What does “living on the Verge mean to you personally?

To me living on the verge is not about doing more, but about being more. It isn’t about achieving more; it’s about experiencing more. It’s not about being someone different, as I trust there’s no “better version of me” on the horizon. I experience living on the verge when I settle down and show up fully for my life just as it is. It’s in this moment— on the verge — where I feel awake and fully alive.

We are seeing a movement of women stepping into their authority and power in the workplace and in life, how do you hope your contribution will continue to fuel this?

Women are becoming clear about what they want. As we become more aware we see through the veils of the habitual thinking and negative emotions that hold us in old paradigms and shut us down. As a teacher I hope to shine the light on the space beyond these habits and old paradigms and help women directly experience and eventually trust their natural state of clarity and vitality.


Why do you think this movement of female-driven empowerment books are so big right now?

I think it’s a result of our growing hunger to hear from each other. Women want to know what really works and what doesn’t, how to really find that work/life balance. We feed off each other and such books seem to be helping to satiate our hunger for connection.

What is something you want younger women, who are either in college or just embarking on their career to know?

I love this question. My daughters are 22 and 21 and are embarking on exciting careers. I ask them to explore what makes them feel bright and alive. It’s important to name what you’re passionate about and what makes you so excited about doing that you’re willing to really lean in —no matter what happens. When your career parallels what makes you feel bright you’re going to be more willing to do what it takes to succeed.

Why is confidence an often overlook trait taught to girls when they are young, in favor of being “polite” or quiet?

I’m not sure this is the case anymore. My daughters received plenty of encouragement to speak up in school, to show up on the field, to be proud of their ability to contribute, and to unabashedly share their intelligence. Our girls are being raised to be confident but the jury is still out whether these young women will be able to sustain it in the workplace enough to force the male-dominated climate to shift.


What was the catalyst in your life that took you toward living on the verge and into your full potential?

During an extraordinary peak experience in the course of a college track race when I was 19 years old, I experienced an exhilarating sense of aliveness beyond anything I’d ever encountered. I became hungry for answers, sparking a lifelong curiosity about human potential. Over the years I’ve taken thousands of yoga classes, sat in meditation for hundreds of hours, spent days in silence, chanted, prayed in sweat lodges, had my chakras cleared, read countless books, studied the great world religions, bungee-jumped, zip-lined, and walked on hot coals. I searched outside myself until I let go and allowed my intelligence and aliveness to emerge from within.
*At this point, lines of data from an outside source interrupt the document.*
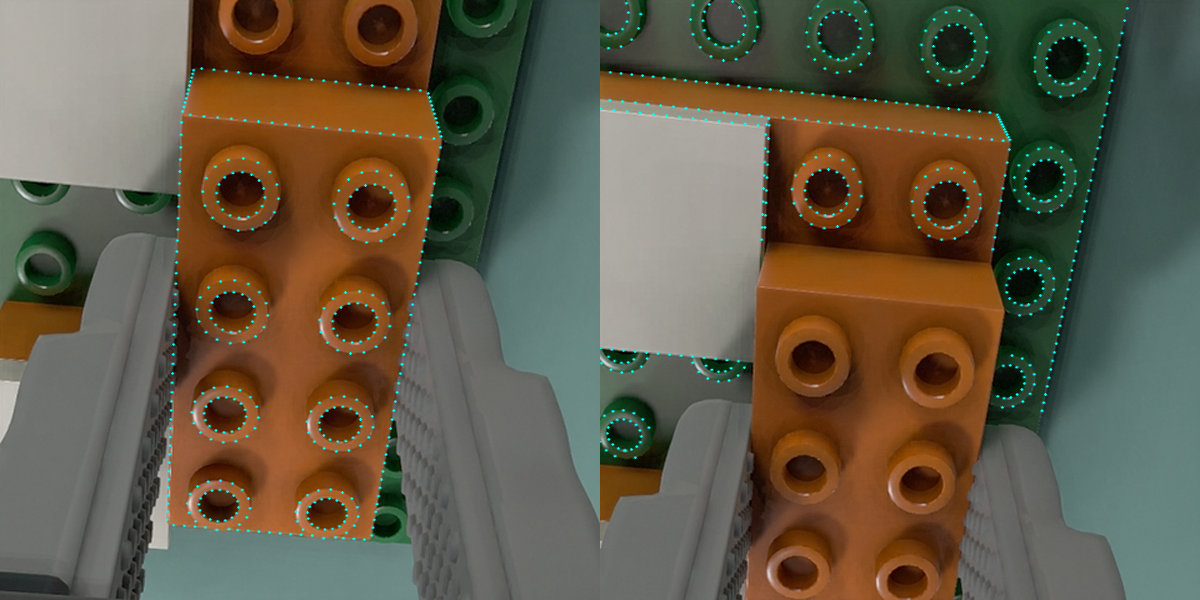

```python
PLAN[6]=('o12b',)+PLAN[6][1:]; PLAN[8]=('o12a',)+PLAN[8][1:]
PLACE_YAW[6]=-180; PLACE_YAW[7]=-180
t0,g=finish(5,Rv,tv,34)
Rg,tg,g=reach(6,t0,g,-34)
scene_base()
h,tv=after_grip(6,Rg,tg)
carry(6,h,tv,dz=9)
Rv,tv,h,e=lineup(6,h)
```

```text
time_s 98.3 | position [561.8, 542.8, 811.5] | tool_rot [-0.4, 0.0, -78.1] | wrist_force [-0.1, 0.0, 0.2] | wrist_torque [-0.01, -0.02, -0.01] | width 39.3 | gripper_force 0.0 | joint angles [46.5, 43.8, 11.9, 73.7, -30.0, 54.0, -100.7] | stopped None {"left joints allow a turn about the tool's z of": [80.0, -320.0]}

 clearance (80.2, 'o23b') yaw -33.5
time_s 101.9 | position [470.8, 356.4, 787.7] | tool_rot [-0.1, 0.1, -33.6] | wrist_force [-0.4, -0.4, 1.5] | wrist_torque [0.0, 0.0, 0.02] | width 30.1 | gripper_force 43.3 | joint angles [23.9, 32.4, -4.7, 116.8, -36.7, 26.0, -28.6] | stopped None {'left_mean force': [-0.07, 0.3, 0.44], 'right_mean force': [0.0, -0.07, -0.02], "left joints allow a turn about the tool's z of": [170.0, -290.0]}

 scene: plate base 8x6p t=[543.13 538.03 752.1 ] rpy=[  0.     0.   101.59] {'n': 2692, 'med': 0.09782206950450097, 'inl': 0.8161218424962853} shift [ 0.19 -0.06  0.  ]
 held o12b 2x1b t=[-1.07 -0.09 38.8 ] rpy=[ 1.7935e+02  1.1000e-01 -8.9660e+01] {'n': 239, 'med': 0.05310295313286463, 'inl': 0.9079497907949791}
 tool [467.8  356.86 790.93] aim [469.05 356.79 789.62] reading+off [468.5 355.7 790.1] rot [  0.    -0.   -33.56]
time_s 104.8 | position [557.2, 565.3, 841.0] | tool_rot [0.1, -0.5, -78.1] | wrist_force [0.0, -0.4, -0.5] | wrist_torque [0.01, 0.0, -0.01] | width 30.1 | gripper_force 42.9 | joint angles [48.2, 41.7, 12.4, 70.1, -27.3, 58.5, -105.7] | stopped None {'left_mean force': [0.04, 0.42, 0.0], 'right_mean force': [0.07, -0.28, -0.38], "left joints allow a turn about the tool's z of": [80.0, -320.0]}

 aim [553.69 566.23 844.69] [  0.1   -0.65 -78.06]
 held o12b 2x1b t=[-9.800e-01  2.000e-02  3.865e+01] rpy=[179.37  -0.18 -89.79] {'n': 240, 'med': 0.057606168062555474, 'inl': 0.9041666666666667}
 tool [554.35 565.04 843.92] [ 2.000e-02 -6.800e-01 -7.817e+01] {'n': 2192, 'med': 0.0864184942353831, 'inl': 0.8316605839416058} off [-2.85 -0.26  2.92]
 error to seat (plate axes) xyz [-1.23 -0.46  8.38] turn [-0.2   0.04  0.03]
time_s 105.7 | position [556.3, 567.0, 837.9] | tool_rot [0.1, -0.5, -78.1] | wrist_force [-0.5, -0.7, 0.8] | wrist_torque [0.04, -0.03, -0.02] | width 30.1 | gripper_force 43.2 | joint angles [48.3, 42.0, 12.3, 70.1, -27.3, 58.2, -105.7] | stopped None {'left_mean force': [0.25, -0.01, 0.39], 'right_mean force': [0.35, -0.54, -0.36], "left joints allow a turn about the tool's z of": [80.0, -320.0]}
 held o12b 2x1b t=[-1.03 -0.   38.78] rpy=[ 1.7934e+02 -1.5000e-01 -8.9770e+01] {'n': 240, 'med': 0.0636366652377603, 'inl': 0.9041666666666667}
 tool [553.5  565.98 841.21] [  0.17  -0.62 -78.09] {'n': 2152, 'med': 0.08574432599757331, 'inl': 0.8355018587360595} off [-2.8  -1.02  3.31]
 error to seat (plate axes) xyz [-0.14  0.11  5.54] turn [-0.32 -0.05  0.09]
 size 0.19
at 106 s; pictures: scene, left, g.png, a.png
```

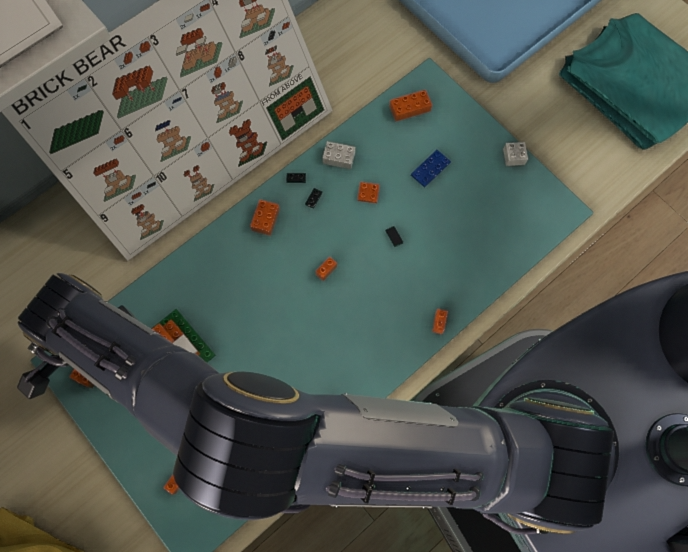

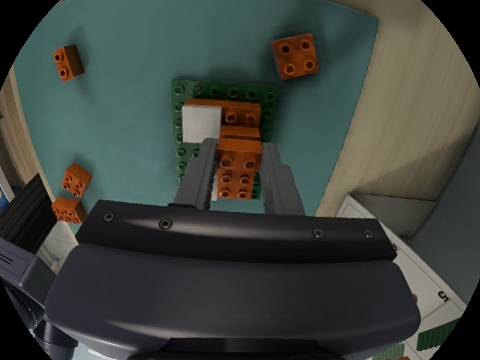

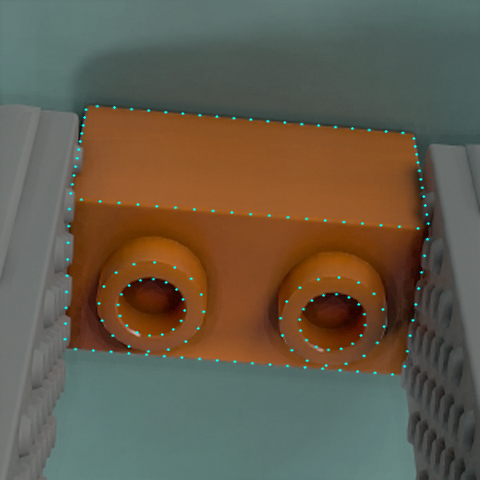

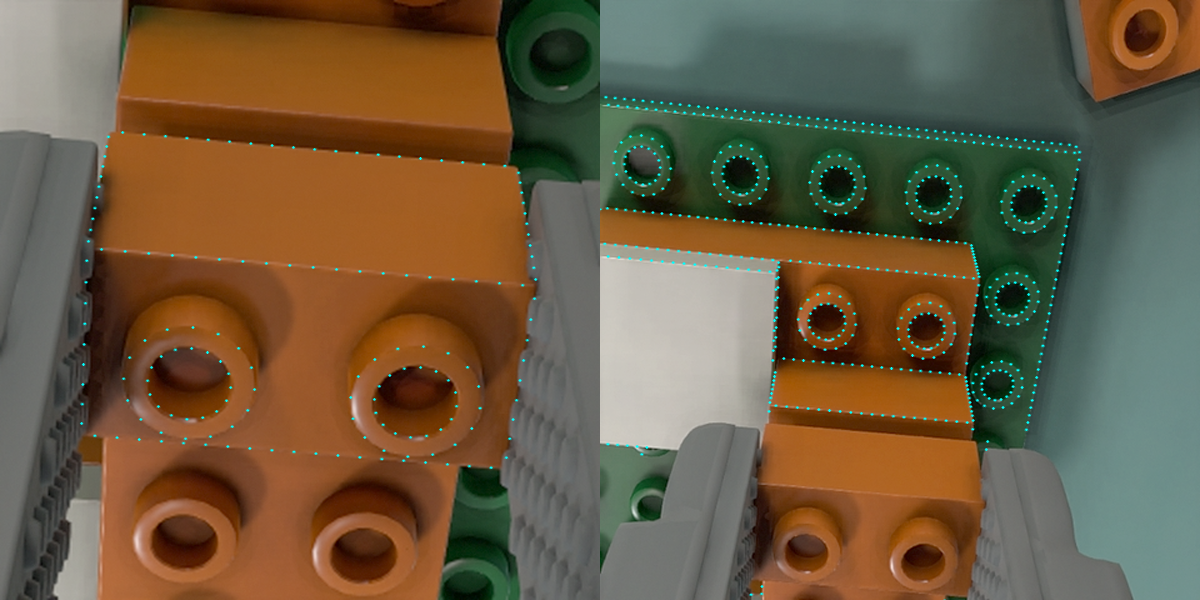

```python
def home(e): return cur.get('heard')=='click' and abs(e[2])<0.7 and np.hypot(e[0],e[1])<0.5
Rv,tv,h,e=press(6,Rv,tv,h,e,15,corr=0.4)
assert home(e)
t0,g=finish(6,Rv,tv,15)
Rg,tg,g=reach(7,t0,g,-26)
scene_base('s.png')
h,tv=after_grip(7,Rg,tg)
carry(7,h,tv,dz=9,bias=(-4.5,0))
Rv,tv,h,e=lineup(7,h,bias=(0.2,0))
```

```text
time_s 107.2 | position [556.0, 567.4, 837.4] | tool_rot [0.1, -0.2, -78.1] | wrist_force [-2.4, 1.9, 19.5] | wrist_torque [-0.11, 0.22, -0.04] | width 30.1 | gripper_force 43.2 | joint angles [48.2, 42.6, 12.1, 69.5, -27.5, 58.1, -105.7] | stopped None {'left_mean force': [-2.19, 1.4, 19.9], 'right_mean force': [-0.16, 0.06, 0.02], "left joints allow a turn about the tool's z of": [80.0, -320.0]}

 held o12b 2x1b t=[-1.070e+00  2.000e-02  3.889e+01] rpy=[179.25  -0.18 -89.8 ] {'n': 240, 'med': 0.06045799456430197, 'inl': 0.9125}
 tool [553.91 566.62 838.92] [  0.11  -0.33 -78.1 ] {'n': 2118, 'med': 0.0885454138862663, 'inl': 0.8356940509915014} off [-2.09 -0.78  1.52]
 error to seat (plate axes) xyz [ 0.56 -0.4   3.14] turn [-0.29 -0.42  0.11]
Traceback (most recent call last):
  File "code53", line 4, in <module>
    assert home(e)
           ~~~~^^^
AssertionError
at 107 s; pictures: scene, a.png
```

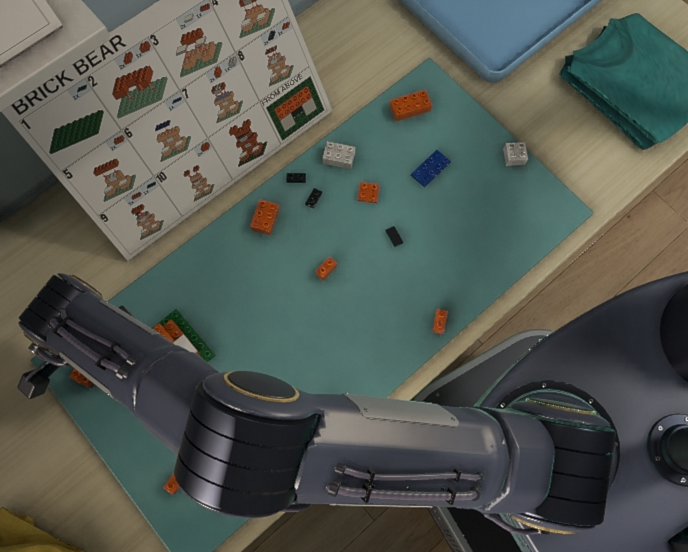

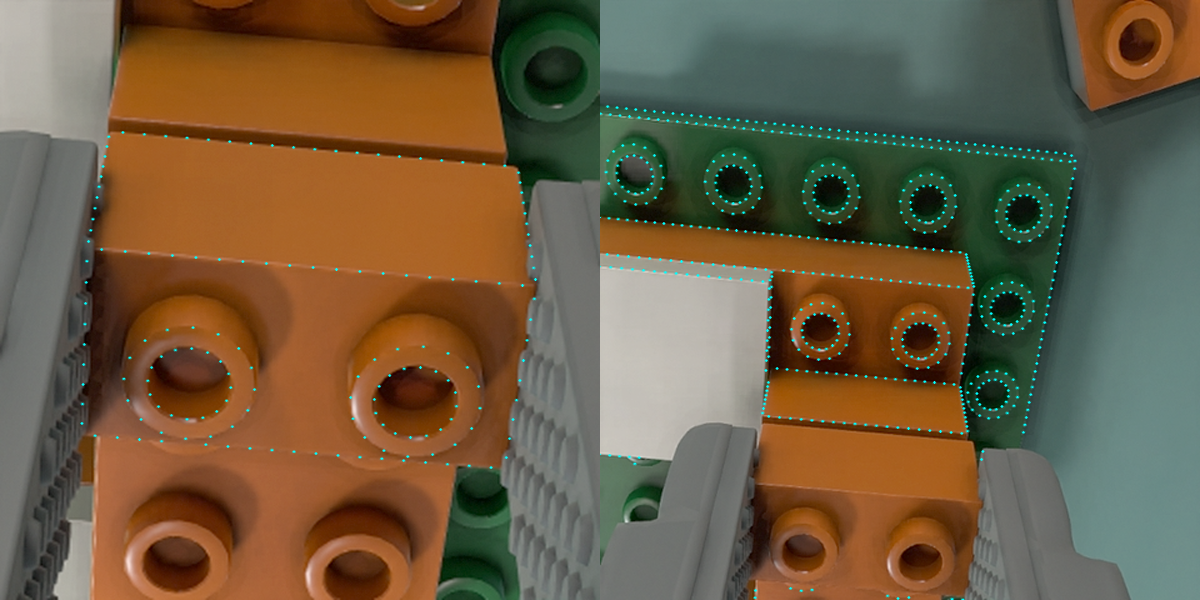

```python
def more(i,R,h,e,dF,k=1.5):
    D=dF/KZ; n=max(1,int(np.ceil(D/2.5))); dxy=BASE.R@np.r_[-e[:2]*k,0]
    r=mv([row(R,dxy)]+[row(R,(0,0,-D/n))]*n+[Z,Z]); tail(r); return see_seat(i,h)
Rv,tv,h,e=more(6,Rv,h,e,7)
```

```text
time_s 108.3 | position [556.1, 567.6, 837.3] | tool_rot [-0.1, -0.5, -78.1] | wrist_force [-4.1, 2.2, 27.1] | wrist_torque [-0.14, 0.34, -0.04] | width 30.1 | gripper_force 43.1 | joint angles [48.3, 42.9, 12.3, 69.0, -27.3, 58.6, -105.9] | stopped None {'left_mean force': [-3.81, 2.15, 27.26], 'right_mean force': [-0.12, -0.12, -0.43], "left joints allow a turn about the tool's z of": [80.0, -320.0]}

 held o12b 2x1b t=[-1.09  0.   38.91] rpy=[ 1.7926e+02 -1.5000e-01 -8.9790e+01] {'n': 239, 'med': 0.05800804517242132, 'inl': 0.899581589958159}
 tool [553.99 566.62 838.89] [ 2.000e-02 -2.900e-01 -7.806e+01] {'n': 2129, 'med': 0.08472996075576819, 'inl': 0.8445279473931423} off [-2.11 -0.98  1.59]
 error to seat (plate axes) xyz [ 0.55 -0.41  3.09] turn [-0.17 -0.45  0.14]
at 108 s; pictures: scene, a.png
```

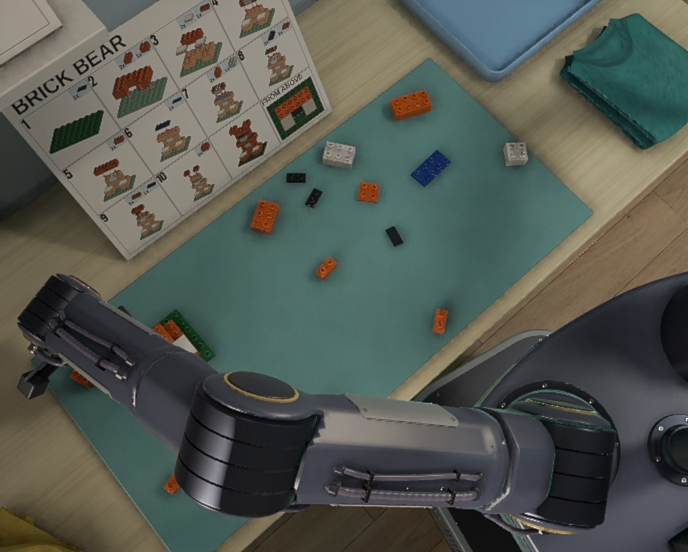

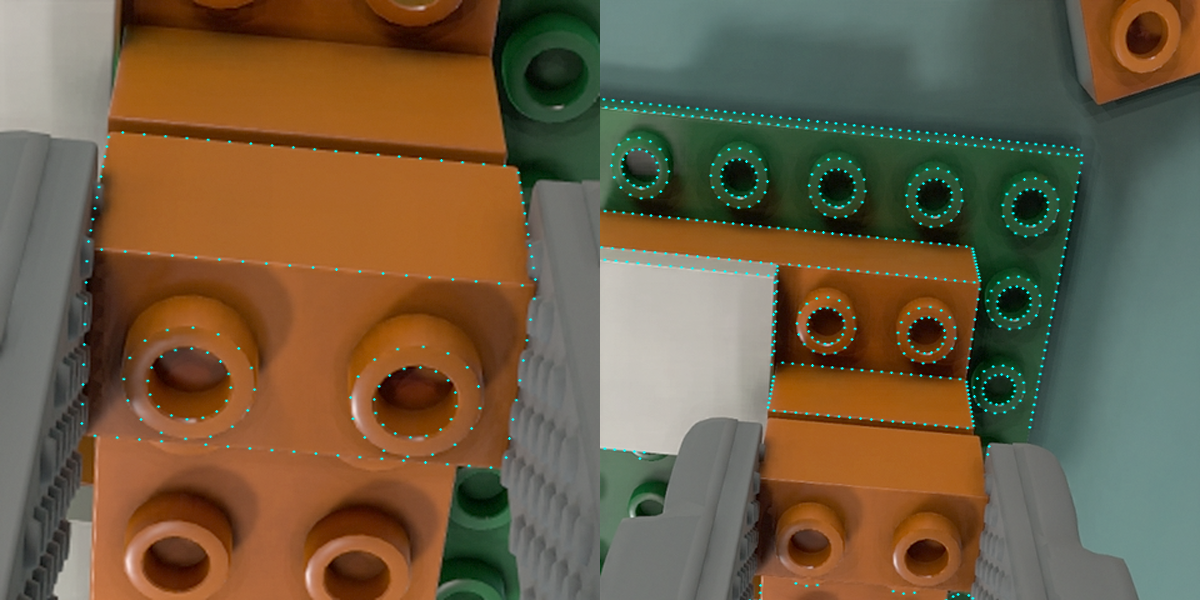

Who are some of your female role models?

I admire women who are passionate about their vocation and have found a way share their wisdom to better the world. There are many women I admire in different trades. A few current women you’d know are Arianna Huffington, Oprah Winfrey, Tami Simon, Eileen Fisher, Ellen DeGeneres, Sheryl Sandberg, and Brene Brown.

Do you think the confidence gap will change for the next generation of women coming up?

I certainly hope so. If they can learn to trust their natural state of intelligence—who they are beyond the confines of the patterns of the thinking mind—they will instinctively show up more fully and honestly for every moment of life.